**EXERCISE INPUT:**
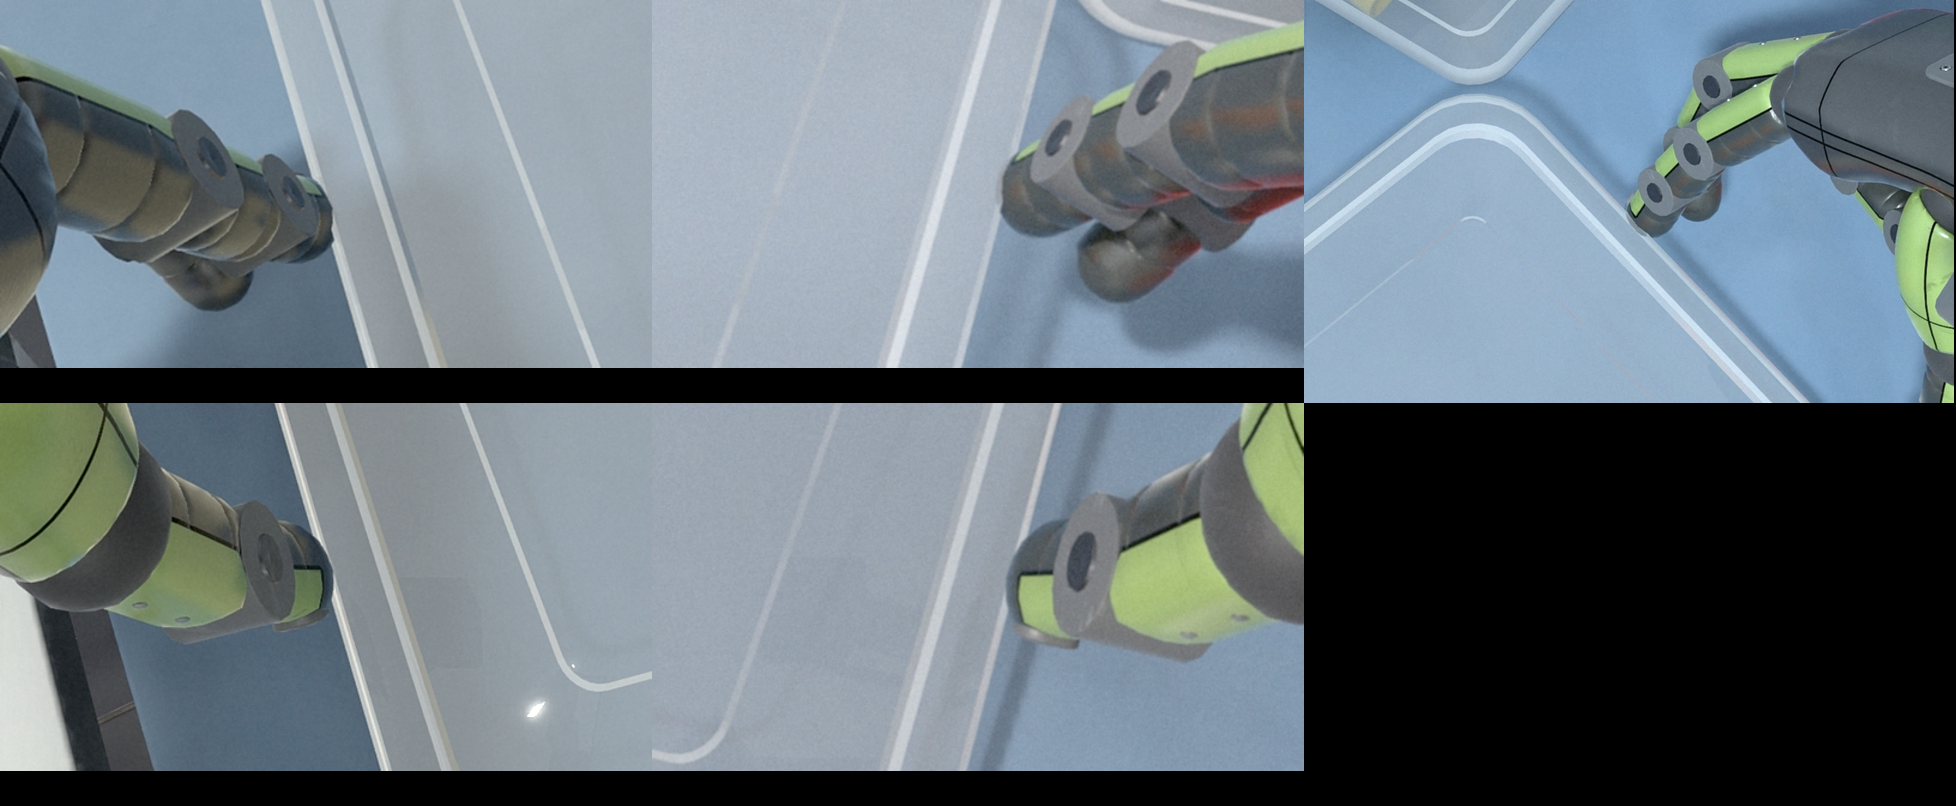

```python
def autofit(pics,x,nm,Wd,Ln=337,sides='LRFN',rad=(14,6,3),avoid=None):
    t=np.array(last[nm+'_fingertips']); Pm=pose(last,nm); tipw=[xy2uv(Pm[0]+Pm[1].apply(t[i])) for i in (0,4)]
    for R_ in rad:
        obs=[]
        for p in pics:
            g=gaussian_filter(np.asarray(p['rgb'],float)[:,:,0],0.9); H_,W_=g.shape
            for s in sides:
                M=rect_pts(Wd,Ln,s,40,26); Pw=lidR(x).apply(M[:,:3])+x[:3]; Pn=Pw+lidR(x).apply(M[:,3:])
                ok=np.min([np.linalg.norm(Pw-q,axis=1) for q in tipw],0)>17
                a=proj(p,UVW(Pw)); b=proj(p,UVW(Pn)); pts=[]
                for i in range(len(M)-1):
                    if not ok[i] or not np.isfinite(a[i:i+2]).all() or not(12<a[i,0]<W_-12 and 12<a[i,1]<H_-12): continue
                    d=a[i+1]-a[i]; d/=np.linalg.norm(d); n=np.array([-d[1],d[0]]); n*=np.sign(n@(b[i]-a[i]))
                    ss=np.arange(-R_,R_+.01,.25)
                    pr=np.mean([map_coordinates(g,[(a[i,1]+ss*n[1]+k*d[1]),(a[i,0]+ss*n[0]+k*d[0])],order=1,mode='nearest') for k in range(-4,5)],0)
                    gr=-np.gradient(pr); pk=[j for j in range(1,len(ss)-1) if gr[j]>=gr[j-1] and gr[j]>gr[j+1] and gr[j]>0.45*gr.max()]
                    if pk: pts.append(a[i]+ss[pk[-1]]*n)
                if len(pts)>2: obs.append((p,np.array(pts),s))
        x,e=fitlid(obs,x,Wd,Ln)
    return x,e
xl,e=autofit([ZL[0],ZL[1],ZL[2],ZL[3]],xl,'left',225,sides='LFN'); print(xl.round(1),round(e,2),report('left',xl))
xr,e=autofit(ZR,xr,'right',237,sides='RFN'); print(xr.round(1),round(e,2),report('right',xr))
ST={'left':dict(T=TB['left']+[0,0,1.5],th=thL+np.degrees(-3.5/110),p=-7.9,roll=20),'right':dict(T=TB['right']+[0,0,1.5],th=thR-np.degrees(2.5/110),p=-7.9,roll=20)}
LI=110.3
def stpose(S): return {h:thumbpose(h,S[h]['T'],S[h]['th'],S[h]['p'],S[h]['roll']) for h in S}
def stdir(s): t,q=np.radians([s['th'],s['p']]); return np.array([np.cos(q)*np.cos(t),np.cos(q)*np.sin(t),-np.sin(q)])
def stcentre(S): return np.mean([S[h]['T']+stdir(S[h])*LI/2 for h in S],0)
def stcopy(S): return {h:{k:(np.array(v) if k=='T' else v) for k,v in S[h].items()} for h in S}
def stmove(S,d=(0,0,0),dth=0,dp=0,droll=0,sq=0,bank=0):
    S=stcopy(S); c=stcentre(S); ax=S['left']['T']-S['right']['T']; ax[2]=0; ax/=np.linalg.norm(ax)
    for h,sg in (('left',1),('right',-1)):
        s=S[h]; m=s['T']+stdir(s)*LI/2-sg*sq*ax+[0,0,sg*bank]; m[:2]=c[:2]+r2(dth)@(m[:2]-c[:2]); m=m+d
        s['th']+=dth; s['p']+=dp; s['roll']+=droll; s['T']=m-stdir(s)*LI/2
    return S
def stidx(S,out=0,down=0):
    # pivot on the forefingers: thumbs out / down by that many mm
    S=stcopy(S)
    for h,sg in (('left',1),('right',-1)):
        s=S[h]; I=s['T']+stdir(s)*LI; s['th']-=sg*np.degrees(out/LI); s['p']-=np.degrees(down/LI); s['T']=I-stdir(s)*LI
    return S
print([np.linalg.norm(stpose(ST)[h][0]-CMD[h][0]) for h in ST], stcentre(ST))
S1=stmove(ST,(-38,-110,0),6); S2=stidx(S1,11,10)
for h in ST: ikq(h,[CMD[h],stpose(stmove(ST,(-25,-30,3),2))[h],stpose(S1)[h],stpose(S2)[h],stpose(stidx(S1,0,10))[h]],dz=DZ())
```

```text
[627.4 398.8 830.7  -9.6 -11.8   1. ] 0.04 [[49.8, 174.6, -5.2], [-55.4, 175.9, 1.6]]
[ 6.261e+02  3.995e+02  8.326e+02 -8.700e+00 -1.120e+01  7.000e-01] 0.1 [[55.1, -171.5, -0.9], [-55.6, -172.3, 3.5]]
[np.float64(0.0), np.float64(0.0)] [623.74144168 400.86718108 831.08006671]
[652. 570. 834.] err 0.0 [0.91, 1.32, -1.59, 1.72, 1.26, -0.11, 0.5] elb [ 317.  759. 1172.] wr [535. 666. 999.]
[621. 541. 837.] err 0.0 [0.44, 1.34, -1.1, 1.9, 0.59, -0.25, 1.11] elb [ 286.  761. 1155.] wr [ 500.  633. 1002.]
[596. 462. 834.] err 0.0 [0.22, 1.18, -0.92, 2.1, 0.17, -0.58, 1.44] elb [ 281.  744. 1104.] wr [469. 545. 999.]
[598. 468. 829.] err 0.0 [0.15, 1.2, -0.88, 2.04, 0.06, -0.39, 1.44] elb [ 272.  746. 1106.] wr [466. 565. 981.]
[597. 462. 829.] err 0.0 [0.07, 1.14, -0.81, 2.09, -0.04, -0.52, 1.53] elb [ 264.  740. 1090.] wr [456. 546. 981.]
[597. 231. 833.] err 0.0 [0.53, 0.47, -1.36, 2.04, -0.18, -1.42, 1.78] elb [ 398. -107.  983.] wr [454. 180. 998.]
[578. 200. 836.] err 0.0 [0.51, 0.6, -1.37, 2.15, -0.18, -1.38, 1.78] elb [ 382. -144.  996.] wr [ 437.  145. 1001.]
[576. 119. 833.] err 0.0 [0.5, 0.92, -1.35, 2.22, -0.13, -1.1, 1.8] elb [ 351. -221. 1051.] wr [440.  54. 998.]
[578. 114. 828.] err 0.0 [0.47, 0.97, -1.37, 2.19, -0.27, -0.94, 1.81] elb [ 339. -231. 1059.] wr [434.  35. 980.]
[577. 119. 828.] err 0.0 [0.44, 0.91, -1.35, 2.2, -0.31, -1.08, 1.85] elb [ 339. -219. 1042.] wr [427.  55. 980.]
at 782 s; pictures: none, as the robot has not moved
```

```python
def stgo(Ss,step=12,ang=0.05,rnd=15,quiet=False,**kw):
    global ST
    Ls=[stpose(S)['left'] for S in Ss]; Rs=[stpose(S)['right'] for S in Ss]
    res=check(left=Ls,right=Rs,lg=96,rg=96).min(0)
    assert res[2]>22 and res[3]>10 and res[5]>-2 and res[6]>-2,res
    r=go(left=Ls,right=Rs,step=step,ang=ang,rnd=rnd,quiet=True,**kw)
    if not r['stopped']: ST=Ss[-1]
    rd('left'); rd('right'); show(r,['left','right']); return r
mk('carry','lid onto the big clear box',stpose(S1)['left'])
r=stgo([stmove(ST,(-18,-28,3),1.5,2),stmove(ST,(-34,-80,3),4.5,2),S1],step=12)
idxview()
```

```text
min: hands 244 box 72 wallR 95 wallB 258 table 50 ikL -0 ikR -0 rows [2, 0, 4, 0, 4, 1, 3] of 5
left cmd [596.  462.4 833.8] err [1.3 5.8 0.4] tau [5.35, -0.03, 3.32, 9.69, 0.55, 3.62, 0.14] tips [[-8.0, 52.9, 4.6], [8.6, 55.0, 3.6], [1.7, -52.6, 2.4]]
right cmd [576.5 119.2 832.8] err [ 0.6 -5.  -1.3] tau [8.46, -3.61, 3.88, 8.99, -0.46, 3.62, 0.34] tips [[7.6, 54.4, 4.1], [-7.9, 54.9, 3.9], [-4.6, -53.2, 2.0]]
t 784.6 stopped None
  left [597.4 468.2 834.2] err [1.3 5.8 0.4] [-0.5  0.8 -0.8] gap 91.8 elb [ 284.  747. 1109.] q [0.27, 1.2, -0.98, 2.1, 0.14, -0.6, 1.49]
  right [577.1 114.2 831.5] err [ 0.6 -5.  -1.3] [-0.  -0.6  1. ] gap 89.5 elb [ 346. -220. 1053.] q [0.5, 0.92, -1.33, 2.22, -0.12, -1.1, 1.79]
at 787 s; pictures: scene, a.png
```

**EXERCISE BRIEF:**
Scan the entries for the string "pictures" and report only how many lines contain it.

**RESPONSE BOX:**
2